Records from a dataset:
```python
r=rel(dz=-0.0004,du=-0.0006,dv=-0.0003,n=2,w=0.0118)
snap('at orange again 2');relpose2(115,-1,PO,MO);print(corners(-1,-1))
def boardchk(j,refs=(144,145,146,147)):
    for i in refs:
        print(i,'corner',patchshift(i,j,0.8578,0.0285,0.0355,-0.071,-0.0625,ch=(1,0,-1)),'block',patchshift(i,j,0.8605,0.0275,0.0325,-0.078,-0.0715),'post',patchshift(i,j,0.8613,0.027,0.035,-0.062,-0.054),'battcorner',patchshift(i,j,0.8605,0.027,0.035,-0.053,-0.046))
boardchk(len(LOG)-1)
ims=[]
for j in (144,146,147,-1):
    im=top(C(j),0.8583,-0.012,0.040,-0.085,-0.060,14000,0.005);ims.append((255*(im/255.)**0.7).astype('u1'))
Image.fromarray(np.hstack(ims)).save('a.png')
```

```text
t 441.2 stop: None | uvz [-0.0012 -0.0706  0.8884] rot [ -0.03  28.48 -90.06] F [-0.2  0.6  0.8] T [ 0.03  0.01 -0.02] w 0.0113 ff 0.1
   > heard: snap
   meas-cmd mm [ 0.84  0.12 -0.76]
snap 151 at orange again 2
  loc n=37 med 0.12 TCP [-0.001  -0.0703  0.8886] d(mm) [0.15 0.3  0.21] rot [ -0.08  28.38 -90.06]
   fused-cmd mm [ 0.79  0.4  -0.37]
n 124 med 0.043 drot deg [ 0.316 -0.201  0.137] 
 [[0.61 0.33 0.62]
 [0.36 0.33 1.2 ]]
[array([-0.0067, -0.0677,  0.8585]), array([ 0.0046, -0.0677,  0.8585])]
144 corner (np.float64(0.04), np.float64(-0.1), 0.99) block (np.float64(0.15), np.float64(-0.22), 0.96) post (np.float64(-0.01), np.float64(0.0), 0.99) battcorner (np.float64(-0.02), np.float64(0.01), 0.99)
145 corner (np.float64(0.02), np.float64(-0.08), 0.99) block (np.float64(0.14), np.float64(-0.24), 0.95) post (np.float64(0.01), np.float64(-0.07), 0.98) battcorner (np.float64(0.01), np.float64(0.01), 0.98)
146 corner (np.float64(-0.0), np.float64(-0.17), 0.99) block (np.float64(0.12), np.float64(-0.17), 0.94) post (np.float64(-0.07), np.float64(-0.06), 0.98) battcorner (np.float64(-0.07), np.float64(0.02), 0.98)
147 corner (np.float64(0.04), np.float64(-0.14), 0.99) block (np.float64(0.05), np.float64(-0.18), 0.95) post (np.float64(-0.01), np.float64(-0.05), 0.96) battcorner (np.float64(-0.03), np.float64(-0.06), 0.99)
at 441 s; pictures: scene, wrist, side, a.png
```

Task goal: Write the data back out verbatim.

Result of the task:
```python
r=rel(dz=-0.0004,du=-0.0006,dv=-0.0003,n=2,w=0.0118)
snap('at orange again 2');relpose2(115,-1,PO,MO);print(corners(-1,-1))
def boardchk(j,refs=(144,145,146,147)):
    for i in refs:
        print(i,'corner',patchshift(i,j,0.8578,0.0285,0.0355,-0.071,-0.0625,ch=(1,0,-1)),'block',patchshift(i,j,0.8605,0.0275,0.0325,-0.078,-0.0715),'post',patchshift(i,j,0.8613,0.027,0.035,-0.062,-0.054),'battcorner',patchshift(i,j,0.8605,0.027,0.035,-0.053,-0.046))
boardchk(len(LOG)-1)
ims=[]
for j in (144,146,147,-1):
    im=top(C(j),0.8583,-0.012,0.040,-0.085,-0.060,14000,0.005);ims.append((255*(im/255.)**0.7).astype('u1'))
Image.fromarray(np.hstack(ims)).save('a.png')
```

```text
t 441.2 stop: None | uvz [-0.0012 -0.0706  0.8884] rot [ -0.03  28.48 -90.06] F [-0.2  0.6  0.8] T [ 0.03  0.01 -0.02] w 0.0113 ff 0.1
   > heard: snap
   meas-cmd mm [ 0.84  0.12 -0.76]
snap 151 at orange again 2
  loc n=37 med 0.12 TCP [-0.001  -0.0703  0.8886] d(mm) [0.15 0.3  0.21] rot [ -0.08  28.38 -90.06]
   fused-cmd mm [ 0.79  0.4  -0.37]
n 124 med 0.043 drot deg [ 0.316 -0.201  0.137] 
 [[0.61 0.33 0.62]
 [0.36 0.33 1.2 ]]
[array([-0.0067, -0.0677,  0.8585]), array([ 0.0046, -0.0677,  0.8585])]
144 corner (np.float64(0.04), np.float64(-0.1), 0.99) block (np.float64(0.15), np.float64(-0.22), 0.96) post (np.float64(-0.01), np.float64(0.0), 0.99) battcorner (np.float64(-0.02), np.float64(0.01), 0.99)
145 corner (np.float64(0.02), np.float64(-0.08), 0.99) block (np.float64(0.14), np.float64(-0.24), 0.95) post (np.float64(0.01), np.float64(-0.07), 0.98) battcorner (np.float64(0.01), np.float64(0.01), 0.98)
146 corner (np.float64(-0.0), np.float64(-0.17), 0.99) block (np.float64(0.12), np.float64(-0.17), 0.94) post (np.float64(-0.07), np.float64(-0.06), 0.98) battcorner (np.float64(-0.07), np.float64(0.02), 0.98)
147 corner (np.float64(0.04), np.float64(-0.14), 0.99) block (np.float64(0.05), np.float64(-0.18), 0.95) post (np.float64(-0.01), np.float64(-0.05), 0.96) battcorner (np.float64(-0.03), np.float64(-0.06), 0.99)
at 441 s; pictures: scene, wrist, side, a.png
```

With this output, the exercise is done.